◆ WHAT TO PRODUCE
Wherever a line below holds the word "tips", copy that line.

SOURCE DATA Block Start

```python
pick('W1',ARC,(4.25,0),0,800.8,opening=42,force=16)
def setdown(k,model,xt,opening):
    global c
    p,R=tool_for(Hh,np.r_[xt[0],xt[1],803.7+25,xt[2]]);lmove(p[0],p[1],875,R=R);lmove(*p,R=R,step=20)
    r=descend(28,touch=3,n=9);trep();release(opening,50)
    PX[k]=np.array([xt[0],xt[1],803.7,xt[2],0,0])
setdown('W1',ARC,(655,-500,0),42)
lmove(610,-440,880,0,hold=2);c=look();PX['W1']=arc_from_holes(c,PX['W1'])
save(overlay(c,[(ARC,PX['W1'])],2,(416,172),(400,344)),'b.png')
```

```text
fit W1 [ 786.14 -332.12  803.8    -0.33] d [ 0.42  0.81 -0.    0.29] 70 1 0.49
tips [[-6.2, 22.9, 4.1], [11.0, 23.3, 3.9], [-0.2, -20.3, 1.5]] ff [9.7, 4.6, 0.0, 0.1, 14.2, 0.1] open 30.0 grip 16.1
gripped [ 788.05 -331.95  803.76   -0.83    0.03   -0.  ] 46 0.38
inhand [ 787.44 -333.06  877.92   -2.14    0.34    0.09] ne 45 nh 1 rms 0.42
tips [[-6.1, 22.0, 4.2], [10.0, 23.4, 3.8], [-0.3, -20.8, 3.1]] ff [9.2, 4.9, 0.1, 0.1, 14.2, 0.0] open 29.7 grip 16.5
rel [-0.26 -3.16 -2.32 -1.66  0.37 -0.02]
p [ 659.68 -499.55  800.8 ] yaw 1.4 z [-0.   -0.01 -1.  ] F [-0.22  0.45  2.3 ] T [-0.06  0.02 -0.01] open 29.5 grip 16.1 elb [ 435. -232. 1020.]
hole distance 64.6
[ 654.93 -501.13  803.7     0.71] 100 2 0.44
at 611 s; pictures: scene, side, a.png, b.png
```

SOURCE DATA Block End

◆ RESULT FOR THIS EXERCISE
tips [[-6.2, 22.9, 4.1], [11.0, 23.3, 3.9], [-0.2, -20.3, 1.5]] ff [9.7, 4.6, 0.0, 0.1, 14.2, 0.1] open 30.0 grip 16.1
tips [[-6.1, 22.0, 4.2], [10.0, 23.4, 3.8], [-0.3, -20.8, 3.1]] ff [9.2, 4.9, 0.1, 0.1, 14.2, 0.0] open 29.7 grip 16.5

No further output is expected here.